На пляже располагались у большого камня, ели длинный зеленый виноград «пальчики», пили сладкое вино «Гратиешты», вяло играли в покер. Загорели все уже до синеватого отлива, только он немного отставал, потому что сгорел в первый же день, потом мазался простоквашей, страдал ночами и почти неделю сидел на пляже, укрыв плечи полотенцем. Белый и Витька выпендривались в нырянии с камней и плавании за горизонт перед несколькими местными девицами, сбегавшими на пляж с учительской практики, которую они проходили вожатыми в соседнем пионерлагере, и перед почти не умевшими плавать волосатыми грузинами. Пели Визбора, Окуджаву и несколько блатных песен.

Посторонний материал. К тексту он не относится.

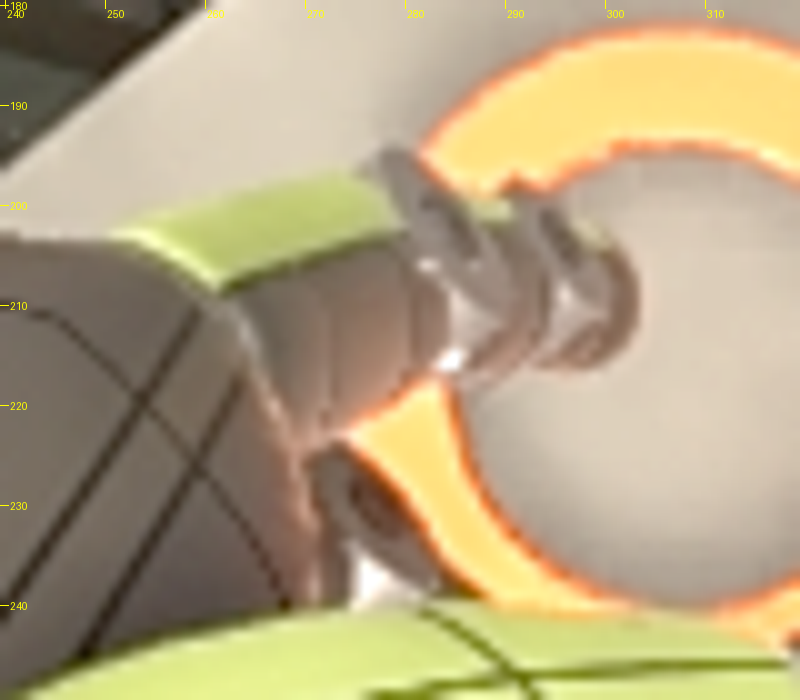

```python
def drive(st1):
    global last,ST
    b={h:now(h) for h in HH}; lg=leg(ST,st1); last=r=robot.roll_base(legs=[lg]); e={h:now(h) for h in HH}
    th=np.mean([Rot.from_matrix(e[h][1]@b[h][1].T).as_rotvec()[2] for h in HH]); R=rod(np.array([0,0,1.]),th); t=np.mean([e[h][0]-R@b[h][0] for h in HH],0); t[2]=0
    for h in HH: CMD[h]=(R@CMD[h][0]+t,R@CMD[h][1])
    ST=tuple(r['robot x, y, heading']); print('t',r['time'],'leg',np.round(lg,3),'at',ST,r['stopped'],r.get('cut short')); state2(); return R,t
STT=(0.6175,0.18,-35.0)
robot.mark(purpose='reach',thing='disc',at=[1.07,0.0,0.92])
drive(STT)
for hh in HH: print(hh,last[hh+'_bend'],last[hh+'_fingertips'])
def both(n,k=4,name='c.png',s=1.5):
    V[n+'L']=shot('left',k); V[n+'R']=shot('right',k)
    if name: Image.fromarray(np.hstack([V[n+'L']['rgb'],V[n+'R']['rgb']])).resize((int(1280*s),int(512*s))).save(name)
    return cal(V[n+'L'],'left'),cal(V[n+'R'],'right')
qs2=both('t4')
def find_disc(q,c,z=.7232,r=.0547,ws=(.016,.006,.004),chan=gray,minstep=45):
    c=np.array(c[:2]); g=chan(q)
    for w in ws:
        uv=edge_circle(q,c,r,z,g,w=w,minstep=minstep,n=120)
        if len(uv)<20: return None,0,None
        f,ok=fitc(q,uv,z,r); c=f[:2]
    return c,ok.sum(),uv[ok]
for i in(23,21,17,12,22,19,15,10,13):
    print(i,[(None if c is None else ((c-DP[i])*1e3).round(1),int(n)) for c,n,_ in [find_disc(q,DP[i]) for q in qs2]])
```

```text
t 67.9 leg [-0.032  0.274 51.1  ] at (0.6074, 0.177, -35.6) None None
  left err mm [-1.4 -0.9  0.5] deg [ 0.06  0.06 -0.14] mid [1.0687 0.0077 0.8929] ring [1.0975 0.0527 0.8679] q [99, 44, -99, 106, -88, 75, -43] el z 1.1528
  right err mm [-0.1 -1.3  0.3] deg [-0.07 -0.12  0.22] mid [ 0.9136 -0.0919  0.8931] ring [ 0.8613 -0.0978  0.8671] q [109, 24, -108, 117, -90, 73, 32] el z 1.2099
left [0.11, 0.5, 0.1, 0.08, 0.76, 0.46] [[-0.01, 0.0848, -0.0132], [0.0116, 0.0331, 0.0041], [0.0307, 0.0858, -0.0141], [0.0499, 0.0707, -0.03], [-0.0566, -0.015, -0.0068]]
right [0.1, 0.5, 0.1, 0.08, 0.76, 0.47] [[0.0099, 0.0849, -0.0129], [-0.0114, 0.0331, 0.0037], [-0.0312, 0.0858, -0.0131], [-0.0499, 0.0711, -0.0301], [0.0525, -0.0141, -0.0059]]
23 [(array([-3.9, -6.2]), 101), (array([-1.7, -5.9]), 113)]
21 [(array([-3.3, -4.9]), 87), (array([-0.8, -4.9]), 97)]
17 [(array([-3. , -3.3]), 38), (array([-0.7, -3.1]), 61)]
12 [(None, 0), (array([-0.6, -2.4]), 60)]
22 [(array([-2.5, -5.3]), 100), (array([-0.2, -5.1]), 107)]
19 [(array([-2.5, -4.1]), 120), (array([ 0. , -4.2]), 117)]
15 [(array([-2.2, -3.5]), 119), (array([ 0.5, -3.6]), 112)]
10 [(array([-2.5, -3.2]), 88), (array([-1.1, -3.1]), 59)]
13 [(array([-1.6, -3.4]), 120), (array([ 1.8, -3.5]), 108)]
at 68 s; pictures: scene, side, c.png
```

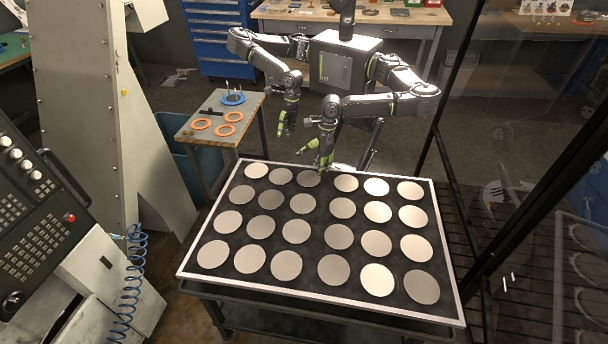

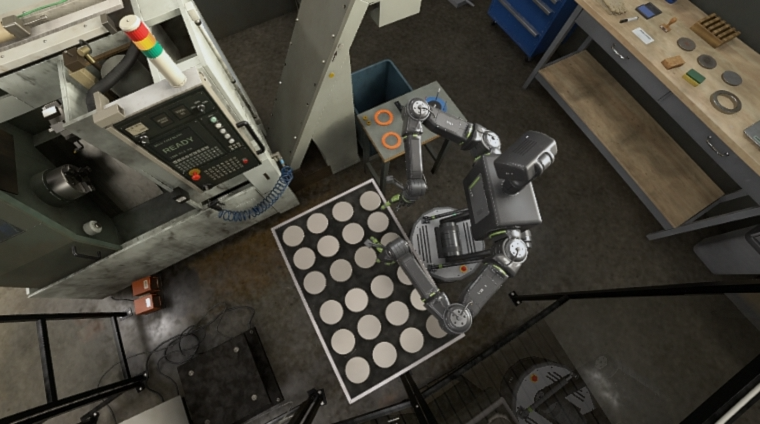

Грузины и девушки подбирались поближе, слушали восхищенно, Киреев, довольно прилично, с хорошим, не чрезмерным надрывом солировавший в «Смоленской дороге», сиял от внимания всеми веснушками и красным даже сквозь загар носом. Иногда на пляже их находила Любка, гордо садилась рядом с Ниной, как бы член компании.

Обедали в шашлычной в парке, один короткий деревянный шампур шашлыка стоил там сорок копеек, порция плова – двадцать шесть, стакан разливного сухого – двадцать. Иногда к обеду брали в магазине бутылку самого дешевого коньяка за четыре двенадцать, три звездочки местного разлива, быстро выпивали компот, Нина сбрасывала раскисшие сухофрукты из всех стаканов в стоявший у входа на веранду мусорный бак, а Витька под столом виртуозно, поровну до миллиметра, наполнял эти граненые стаканы едко желтой жидкостью, слегка отдававшей аптекой.

После обеда на пляж, как правило, не возвращались – солнце шпарило слишком мощно. Садились в открытый – с дачными перильцами вместо стен – трамвай и ехали с шестнадцатой станции в город гулять. На Дерибасовской пили турецкий кофе в микроскопическом фанерном буфетике, где над противнями с песком и медными джезвами медленно хлопотал бритоголовый огромный абхазец. Он уже знал компанию и приветствовал ее кивком. Заметили модных москвичей и местные молодые люди, толпившиеся с чашечками вокруг фанерной будки, Витька и Белый уже свели с некоторыми из них небесполезные знакомства – узнали, когда точно приходит флотилия «Слава», до какого упора есть смысл торговаться на толчке и что у кого там можно найти.

Падал вечер. В синем густом воздухе запахи, не смешиваясь, шли волнами – кофе, цветы, легкая морская гнильца, духи «Камелия» и «Красная Москва», чистый южный пот…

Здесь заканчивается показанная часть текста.